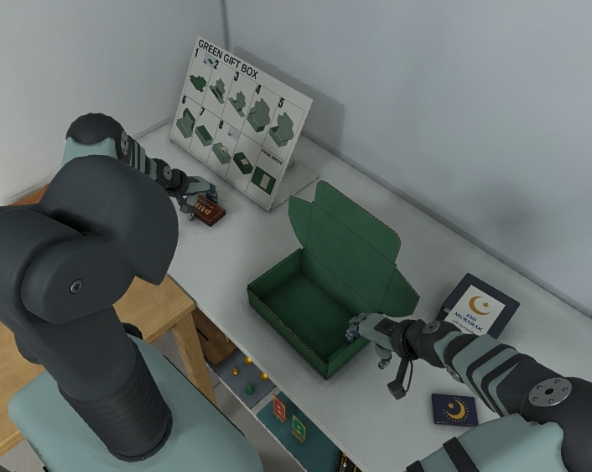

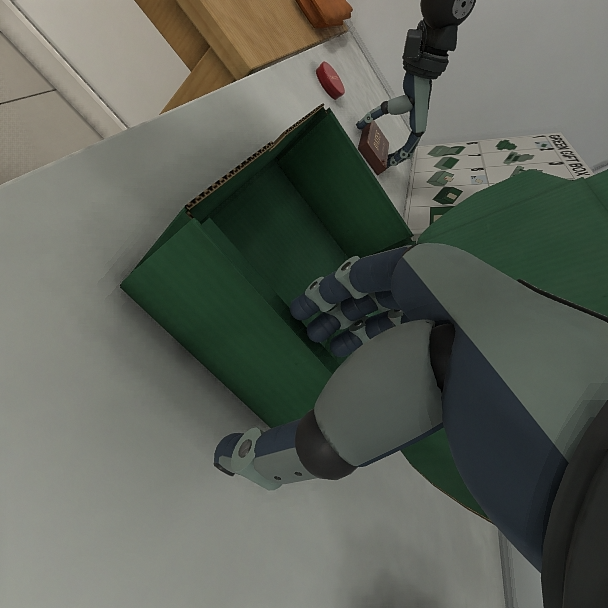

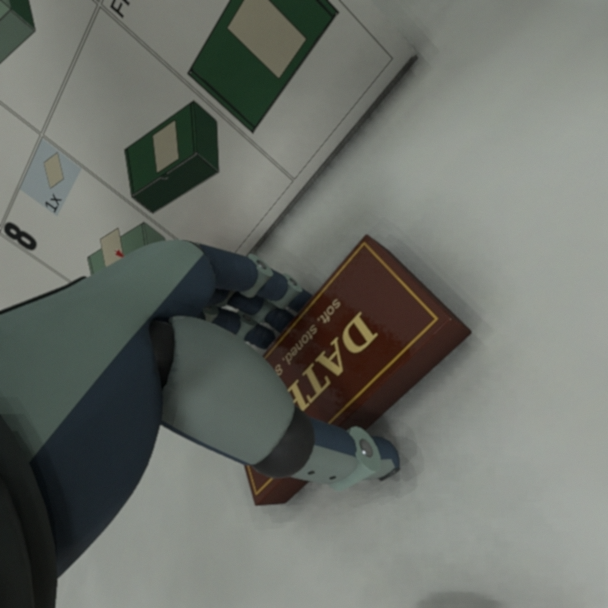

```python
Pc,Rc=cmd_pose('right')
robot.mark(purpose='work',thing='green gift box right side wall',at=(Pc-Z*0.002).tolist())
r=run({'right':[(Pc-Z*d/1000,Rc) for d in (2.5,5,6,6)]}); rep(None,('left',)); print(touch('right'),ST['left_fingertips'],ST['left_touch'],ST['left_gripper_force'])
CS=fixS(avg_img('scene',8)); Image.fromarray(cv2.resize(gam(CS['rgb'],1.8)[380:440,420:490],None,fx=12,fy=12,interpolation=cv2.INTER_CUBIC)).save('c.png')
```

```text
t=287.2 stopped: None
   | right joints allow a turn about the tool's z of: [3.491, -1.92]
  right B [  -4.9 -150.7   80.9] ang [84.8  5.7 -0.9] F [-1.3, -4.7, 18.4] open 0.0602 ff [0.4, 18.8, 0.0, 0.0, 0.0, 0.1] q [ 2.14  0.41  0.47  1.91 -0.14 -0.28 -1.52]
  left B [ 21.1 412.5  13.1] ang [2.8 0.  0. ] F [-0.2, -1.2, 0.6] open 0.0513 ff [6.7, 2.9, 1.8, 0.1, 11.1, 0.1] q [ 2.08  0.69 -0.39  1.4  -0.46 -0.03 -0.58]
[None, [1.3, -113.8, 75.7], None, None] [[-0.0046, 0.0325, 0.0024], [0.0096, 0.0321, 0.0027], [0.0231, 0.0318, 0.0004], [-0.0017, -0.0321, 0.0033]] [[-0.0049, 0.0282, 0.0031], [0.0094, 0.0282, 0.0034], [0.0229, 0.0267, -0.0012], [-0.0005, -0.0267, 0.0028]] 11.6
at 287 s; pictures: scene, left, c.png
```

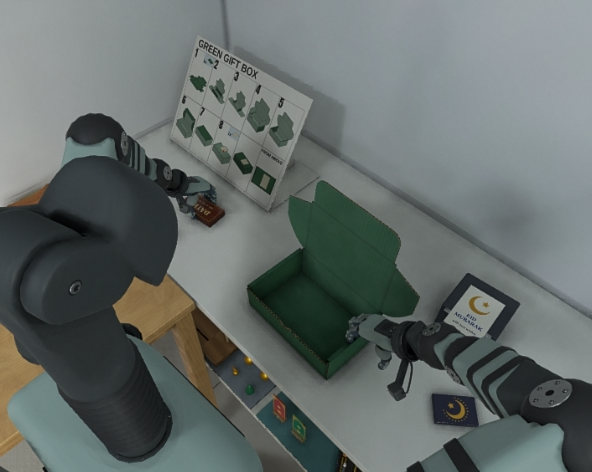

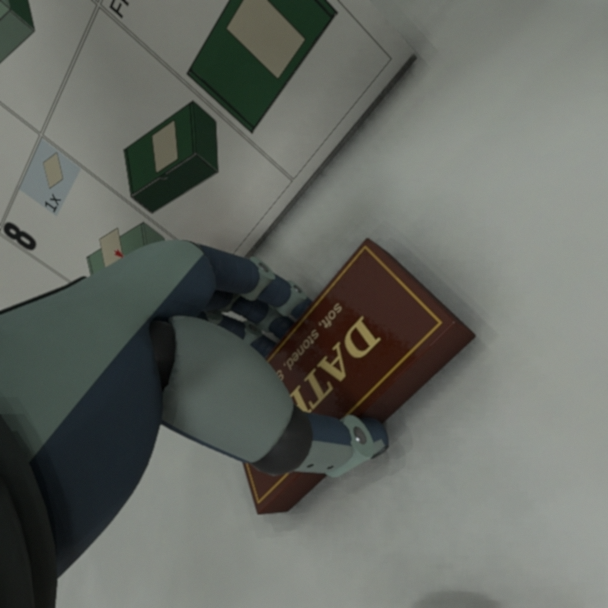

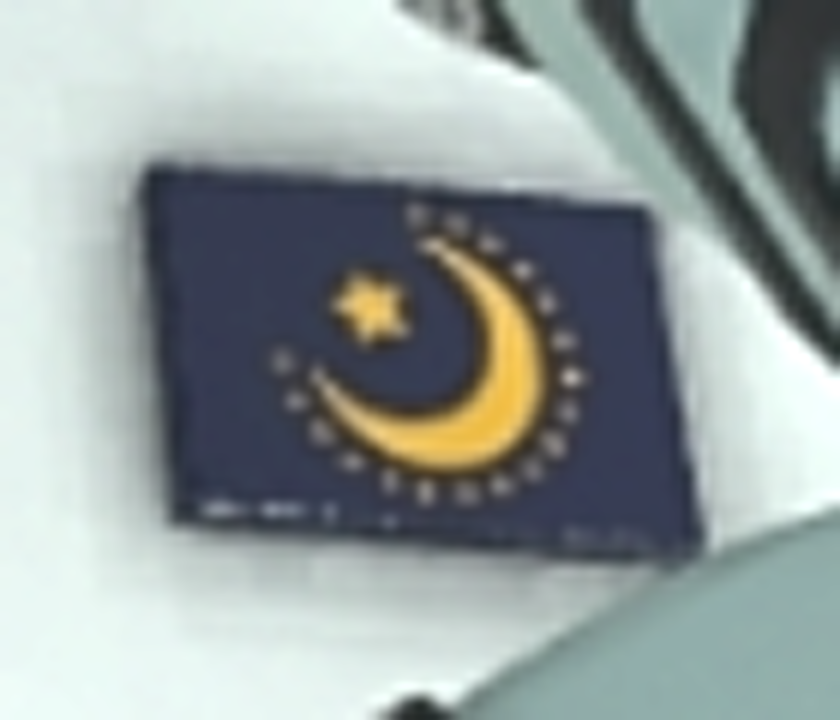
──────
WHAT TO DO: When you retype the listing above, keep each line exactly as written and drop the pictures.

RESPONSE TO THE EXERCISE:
```python
Pc,Rc=cmd_pose('right')
robot.mark(purpose='work',thing='green gift box right side wall',at=(Pc-Z*0.002).tolist())
r=run({'right':[(Pc-Z*d/1000,Rc) for d in (2.5,5,6,6)]}); rep(None,('left',)); print(touch('right'),ST['left_fingertips'],ST['left_touch'],ST['left_gripper_force'])
CS=fixS(avg_img('scene',8)); Image.fromarray(cv2.resize(gam(CS['rgb'],1.8)[380:440,420:490],None,fx=12,fy=12,interpolation=cv2.INTER_CUBIC)).save('c.png')
```

```text
t=287.2 stopped: None
   | right joints allow a turn about the tool's z of: [3.491, -1.92]
  right B [  -4.9 -150.7   80.9] ang [84.8  5.7 -0.9] F [-1.3, -4.7, 18.4] open 0.0602 ff [0.4, 18.8, 0.0, 0.0, 0.0, 0.1] q [ 2.14  0.41  0.47  1.91 -0.14 -0.28 -1.52]
  left B [ 21.1 412.5  13.1] ang [2.8 0.  0. ] F [-0.2, -1.2, 0.6] open 0.0513 ff [6.7, 2.9, 1.8, 0.1, 11.1, 0.1] q [ 2.08  0.69 -0.39  1.4  -0.46 -0.03 -0.58]
[None, [1.3, -113.8, 75.7], None, None] [[-0.0046, 0.0325, 0.0024], [0.0096, 0.0321, 0.0027], [0.0231, 0.0318, 0.0004], [-0.0017, -0.0321, 0.0033]] [[-0.0049, 0.0282, 0.0031], [0.0094, 0.0282, 0.0034], [0.0229, 0.0267, -0.0012], [-0.0005, -0.0267, 0.0028]] 11.6
at 287 s; pictures: scene, left, c.png
```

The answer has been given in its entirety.